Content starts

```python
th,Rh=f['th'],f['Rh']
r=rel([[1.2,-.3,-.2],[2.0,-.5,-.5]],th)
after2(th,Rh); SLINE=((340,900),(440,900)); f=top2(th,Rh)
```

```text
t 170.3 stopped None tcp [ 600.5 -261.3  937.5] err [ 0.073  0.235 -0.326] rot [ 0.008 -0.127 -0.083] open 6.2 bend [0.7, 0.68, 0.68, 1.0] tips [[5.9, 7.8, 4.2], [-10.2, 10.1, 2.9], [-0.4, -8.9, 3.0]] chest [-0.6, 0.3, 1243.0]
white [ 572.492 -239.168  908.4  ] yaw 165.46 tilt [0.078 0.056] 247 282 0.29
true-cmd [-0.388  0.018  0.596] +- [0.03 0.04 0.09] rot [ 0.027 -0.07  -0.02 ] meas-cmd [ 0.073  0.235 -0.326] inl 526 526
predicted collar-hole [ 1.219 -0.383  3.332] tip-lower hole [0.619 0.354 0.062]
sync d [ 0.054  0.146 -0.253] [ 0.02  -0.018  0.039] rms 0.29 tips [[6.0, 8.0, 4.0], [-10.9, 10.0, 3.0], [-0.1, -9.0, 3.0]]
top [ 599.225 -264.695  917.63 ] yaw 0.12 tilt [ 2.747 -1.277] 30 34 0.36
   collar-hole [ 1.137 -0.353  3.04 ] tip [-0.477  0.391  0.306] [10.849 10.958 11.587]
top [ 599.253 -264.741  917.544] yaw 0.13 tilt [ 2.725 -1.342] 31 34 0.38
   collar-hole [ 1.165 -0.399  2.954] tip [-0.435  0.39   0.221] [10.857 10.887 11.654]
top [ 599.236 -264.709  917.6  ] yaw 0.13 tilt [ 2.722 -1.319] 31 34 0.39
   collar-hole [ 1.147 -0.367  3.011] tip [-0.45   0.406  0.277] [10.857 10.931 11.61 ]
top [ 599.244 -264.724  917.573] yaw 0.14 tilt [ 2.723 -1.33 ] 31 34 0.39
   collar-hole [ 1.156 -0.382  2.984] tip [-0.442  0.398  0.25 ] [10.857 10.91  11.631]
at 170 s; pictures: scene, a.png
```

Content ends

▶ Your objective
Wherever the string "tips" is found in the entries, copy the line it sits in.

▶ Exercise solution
t 170.3 stopped None tcp [ 600.5 -261.3  937.5] err [ 0.073  0.235 -0.326] rot [ 0.008 -0.127 -0.083] open 6.2 bend [0.7, 0.68, 0.68, 1.0] tips [[5.9, 7.8, 4.2], [-10.2, 10.1, 2.9], [-0.4, -8.9, 3.0]] chest [-0.6, 0.3, 1243.0]
sync d [ 0.054  0.146 -0.253] [ 0.02  -0.018  0.039] rms 0.29 tips [[6.0, 8.0, 4.0], [-10.9, 10.0, 3.0], [-0.1, -9.0, 3.0]]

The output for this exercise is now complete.